O céu interior (da felicidade de não ter a vergonha de alegre) toma conta do sujeito. Ele cria um paraíso (se aproxima do céu) na medida em que tira as máscaras cotidianas da falsa santidade: "Perfeição demais me agita os instintos", diz. Parece querer dizer e diz que estamos na terra e, afinal, "quem se diz muito perfeito, na certa encontrou um jeito insosso pra não ser de carne e osso".
Registrada no disco Zoombido Vol. 2 (2009), "Carne e osso" cantada pelos dois autores - embora Zélia Duncan já a tivesse gravado sozinha no disco Pré-pós-tudo-bossa-band (2005) - retoma (dialoga com) uma questão presente na canção "Sobre todas as coisas", de Chico Buarque.
Para ficarmos no nível da ideia de pecado (e sem aprofundar uma possível e pertinente leitura existencialista), destacamos os versos que perguntam: "Será que o Deus que criou nosso desejo é tão cruel? Mostra os vales onde jorra o leite e o mel e esses vales são de Deus?".
Ou seja, porque Deus nos colocaria no mundo e nos faria humanos se não fosse para aproveitar nossa Humanidade: o esplendor (criado pelo criador) de nossos desejos?
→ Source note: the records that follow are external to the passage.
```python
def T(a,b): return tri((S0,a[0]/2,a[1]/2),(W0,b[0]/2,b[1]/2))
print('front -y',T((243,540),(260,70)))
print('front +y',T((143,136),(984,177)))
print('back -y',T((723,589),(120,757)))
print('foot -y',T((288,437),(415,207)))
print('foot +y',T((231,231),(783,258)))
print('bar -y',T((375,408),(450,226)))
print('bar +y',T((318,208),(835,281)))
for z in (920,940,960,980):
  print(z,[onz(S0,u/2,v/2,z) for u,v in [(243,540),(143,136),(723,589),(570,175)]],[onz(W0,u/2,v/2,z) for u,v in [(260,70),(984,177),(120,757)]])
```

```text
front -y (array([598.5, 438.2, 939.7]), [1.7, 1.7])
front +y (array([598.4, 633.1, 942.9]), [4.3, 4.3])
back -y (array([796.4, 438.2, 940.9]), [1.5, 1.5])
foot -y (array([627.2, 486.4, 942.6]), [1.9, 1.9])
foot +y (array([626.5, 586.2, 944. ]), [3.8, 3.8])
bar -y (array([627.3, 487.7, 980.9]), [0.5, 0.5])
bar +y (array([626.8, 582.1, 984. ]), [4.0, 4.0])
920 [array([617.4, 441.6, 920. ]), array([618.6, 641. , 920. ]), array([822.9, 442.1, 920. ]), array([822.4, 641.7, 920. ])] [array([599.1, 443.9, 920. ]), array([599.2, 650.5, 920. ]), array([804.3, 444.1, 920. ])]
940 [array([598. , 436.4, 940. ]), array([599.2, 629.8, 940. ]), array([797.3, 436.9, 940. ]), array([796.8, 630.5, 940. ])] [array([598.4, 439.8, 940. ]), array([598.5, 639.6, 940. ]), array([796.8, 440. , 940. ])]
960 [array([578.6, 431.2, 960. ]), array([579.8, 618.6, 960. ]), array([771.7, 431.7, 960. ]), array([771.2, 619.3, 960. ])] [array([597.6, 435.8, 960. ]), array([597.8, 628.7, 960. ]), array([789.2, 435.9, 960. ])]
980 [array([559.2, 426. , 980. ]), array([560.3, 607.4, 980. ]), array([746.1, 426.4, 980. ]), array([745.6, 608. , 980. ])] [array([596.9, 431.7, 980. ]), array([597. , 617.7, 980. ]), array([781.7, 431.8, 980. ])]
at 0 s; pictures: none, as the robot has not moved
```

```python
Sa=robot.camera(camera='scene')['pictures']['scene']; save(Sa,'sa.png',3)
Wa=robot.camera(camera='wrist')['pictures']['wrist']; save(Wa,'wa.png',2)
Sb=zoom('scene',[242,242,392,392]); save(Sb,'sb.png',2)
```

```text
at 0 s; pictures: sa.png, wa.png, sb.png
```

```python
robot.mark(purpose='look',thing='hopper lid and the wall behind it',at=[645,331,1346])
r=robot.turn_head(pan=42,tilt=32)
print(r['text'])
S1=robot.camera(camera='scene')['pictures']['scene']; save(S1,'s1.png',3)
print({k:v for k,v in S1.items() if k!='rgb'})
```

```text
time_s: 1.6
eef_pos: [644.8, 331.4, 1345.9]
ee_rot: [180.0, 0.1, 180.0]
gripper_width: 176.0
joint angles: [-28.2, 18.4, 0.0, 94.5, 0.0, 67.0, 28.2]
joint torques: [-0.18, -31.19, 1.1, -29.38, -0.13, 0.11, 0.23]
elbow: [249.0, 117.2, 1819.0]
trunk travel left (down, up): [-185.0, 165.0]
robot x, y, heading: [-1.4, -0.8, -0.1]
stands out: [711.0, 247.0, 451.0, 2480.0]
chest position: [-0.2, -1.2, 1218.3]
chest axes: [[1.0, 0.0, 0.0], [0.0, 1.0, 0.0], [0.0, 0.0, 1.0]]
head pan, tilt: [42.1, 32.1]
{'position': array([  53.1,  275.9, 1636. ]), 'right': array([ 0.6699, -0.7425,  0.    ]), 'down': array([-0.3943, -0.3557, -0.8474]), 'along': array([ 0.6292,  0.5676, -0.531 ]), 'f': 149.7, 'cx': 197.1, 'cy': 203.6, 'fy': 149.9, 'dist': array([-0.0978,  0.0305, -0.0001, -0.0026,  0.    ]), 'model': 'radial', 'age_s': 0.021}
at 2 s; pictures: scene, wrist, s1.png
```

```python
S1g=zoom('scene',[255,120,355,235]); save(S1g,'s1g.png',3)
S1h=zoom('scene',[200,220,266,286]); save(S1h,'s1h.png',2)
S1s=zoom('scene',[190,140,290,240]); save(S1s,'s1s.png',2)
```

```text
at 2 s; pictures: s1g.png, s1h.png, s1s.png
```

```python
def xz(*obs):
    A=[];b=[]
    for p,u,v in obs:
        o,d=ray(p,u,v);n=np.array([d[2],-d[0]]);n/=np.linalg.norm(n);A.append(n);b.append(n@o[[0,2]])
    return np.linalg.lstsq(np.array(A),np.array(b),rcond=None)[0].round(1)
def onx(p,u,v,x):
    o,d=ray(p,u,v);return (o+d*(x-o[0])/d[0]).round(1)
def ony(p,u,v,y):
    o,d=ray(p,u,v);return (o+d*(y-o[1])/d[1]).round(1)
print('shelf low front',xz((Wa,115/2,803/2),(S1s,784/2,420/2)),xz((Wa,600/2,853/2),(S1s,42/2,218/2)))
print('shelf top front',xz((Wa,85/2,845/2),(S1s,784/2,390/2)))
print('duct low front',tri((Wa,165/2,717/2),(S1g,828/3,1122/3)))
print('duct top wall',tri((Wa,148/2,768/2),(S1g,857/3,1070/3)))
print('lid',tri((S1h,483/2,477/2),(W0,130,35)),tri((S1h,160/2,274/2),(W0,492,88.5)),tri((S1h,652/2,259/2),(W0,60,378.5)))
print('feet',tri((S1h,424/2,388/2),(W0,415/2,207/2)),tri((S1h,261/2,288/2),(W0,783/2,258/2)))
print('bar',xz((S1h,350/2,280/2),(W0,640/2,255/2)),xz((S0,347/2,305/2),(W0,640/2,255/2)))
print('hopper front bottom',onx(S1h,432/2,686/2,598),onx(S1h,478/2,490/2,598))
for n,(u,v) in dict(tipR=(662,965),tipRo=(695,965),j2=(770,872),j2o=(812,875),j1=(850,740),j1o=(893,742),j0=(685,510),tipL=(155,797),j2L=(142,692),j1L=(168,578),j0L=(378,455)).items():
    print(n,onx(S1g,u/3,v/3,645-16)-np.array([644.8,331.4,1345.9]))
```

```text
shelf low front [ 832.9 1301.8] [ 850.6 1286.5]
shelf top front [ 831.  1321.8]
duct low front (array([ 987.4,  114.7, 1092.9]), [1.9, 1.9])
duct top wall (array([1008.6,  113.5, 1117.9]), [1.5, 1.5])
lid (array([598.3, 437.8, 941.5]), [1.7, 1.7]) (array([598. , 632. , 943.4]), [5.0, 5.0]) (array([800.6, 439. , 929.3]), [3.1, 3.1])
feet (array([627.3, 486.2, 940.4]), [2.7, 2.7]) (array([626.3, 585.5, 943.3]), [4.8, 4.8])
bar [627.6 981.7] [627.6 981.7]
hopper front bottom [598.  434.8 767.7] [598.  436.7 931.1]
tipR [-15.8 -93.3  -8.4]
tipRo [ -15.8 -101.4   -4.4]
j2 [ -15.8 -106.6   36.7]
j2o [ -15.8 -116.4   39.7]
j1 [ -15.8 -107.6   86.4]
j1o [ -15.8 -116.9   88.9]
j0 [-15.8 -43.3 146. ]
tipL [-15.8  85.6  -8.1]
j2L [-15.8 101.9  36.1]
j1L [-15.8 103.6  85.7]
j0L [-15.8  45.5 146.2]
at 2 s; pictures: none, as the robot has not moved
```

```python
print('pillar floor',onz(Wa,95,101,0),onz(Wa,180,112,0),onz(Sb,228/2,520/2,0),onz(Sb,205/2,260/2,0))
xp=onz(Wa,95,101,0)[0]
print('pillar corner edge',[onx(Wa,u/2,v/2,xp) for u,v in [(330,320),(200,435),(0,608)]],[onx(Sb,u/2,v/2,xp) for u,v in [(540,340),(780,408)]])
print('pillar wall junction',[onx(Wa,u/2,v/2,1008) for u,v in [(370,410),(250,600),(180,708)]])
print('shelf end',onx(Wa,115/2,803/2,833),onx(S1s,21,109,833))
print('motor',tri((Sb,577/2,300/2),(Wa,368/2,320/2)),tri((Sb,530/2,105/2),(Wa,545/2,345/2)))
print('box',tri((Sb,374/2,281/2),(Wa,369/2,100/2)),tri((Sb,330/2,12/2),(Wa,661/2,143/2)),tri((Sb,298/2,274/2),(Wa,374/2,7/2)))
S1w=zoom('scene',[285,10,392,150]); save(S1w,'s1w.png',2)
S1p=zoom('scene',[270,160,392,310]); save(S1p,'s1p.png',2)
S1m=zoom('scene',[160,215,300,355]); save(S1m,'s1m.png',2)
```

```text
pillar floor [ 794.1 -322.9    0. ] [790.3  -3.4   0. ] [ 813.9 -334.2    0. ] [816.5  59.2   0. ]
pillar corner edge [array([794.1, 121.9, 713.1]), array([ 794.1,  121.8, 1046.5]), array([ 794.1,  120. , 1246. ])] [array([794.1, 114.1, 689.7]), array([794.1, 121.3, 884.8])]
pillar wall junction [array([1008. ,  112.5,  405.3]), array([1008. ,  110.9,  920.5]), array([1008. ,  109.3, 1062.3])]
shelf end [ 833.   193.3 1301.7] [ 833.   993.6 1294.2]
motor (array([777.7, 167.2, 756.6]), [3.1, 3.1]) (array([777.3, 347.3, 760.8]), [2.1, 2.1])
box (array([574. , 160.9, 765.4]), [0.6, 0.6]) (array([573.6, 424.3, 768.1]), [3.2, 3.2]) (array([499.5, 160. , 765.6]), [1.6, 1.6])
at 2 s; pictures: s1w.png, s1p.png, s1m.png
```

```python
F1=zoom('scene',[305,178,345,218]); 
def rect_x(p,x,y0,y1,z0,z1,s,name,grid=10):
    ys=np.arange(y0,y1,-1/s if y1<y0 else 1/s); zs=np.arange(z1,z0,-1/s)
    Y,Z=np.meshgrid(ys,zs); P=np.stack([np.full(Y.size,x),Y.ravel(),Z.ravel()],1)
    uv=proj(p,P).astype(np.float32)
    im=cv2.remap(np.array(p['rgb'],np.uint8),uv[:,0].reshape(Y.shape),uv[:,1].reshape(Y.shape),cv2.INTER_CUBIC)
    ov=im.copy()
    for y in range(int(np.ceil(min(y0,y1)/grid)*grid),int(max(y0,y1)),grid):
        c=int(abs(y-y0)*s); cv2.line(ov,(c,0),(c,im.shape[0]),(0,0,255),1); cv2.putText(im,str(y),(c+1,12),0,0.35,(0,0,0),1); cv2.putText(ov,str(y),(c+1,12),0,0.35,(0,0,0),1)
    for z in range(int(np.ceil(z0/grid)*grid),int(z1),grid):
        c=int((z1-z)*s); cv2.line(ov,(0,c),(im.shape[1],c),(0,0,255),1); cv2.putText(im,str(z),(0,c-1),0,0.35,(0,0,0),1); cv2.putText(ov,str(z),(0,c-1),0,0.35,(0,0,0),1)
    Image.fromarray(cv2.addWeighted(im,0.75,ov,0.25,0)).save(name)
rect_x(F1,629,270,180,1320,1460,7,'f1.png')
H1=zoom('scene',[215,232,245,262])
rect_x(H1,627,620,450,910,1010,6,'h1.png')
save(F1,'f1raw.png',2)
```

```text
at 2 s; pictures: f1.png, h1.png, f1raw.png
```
O sujeito-criatura de "Carne e osso" suspende as instâncias que definem pecado e santidade, pois quanto mais ele abre a boca e desfruta do leite e do mel mais ele se aproxima do céu.


***

Carne e osso
(Zélia Duncan / Moska)

A alegria do pecado
Às vezes toma conta de mim
E é tão bom não ser divina
Me cobrir de humanidade me fascina
E me aproxima do céu

E eu gosto
De estar na terra
Cada vez mais
Minha boca se abre e espera
O direito ainda que profano
Do mundo ser sempre mais humano

Perfeição demais
Me agita os instintos
Quem se diz muito perfeito
Na certa encontrou um jeito insosso
Pra não ser de carne e osso
Pra não ser carne e osso





* Pesquisador de canção, ensaísta, especialista e mestre em Literatura Brasileira pela Universidade Estadual do Rio de Janeiro (UERJ) e doutor em Literatura Comparada, Leonardo também é autor do livro "Canção: a musa híbrida de Caetano Veloso" e está presente nos livros "Caetano e a filosofia", assim como também na coletânea "Muitos: outras leituras de Caetano Veloso". Além desses atributos é titular dos blogs "Lendo a canção", "Mirar e Ver", "365 Canções".